One of the most exciting aspects of the genomic revolution in biology is understanding the genetic mechanisms behind an organisms natural history. Within the fungi it has been fascinating to begin to tease apart how seemingly similar life histories can be explained by disparate genomic landscapes, or opposingly, how completely different modes of survival can be explained by a common set of genes. There has been a steady increase in research over the last few years documenting a large array of tools in the genomic toolbox.
A recently published paper in the journal PLOS One, authored by Andrew et al., entitled “Evidence for a Common Toolbox Based on Necrotrophy in a Fungal Lineage Spanning Necrotrophs, Biotrophs, Endophytes, Host Generalists and Specialists” comes from the Kohn Lab at the University of Toronto, which has long studied the fungal family Sclerotiniaceae.

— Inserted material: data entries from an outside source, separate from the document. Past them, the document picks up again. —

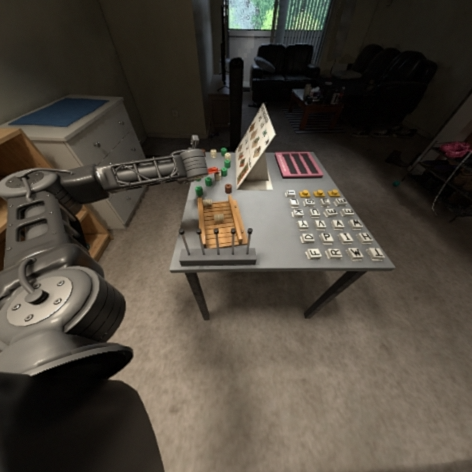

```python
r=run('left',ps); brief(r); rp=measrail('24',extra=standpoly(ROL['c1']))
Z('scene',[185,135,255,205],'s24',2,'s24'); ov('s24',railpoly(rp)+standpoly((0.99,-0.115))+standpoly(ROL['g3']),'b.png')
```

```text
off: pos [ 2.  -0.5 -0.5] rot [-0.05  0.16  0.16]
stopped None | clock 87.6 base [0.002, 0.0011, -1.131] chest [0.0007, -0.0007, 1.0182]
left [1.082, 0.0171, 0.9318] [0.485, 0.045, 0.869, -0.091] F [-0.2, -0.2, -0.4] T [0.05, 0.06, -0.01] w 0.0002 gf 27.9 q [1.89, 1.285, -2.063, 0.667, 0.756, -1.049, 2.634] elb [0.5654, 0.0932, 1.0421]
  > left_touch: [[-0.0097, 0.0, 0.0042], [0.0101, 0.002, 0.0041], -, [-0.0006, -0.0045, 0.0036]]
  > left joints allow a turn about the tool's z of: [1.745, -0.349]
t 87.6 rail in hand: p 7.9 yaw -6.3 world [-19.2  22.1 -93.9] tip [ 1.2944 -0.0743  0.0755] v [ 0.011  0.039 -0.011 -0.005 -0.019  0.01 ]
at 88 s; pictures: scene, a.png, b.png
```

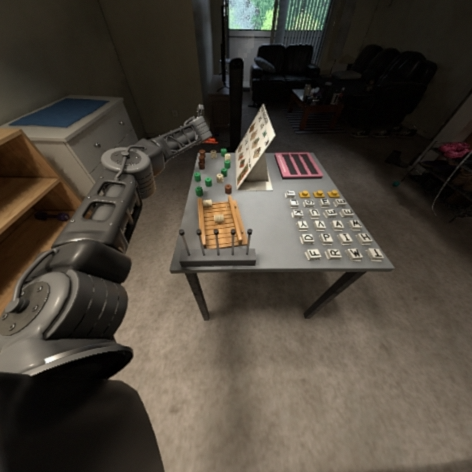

The Sclerotiniaceae is a group of Ascomycetes known for being typically necrotic pathogens which are host generalists or specialists.
This is a great group of fungi to address questions like: why is one species necrotic while another is just biotrophic? …and why are some fungi specialists, while others generally infect plants without regard to taxonomy? To address these questions the authors sampled across 52 strains of fungi in the Sclerotiniaceae representing 30 taxa covering the spectrum of host specificity/generality and trophic types. They chose a suite of genes responsible for both general cell housekeeping (controls, etc.) and associated with pathogenicity and constructed phylogenies of these genes to observe relationships between these 52 strains. Evidence of positive selection acting on these genes, as well as site-specific selection, was also assessed. Lastly, the authors assessed the pathogenicity of these strains by initiating infection studies on Arabidopsis thaliana plants.
The authors found that there are at least two origins of biotrophy from a necrotrophic ancestor in the Sclerotiniaceae and that there is evidence of selection on all the genes associated with pathogenicity tested in this study. The housekeeping genes in this study were used to control for the phylogenetic analysis and showed no evidence of positive selection as opposed to the pathogenicity genes. Furthermore, likelihood analyses showed no statistical differences in the genes of strains from different trophic lifestyles, as well as host generalists and specialists.
Within this study on the Sclerotiniaceae, it appears that there is a common tool box of genes shared by the fungal strains studied here. The level of expression of genes differed in this study, which could explain trophic and host specificity differences exhibited by these fungi. It will be interesting when we have more genome sequences from this family to see how genome structure and rearrangements have contributed to the expression and diversity of genes associated with necrotrophy in this family of fungi.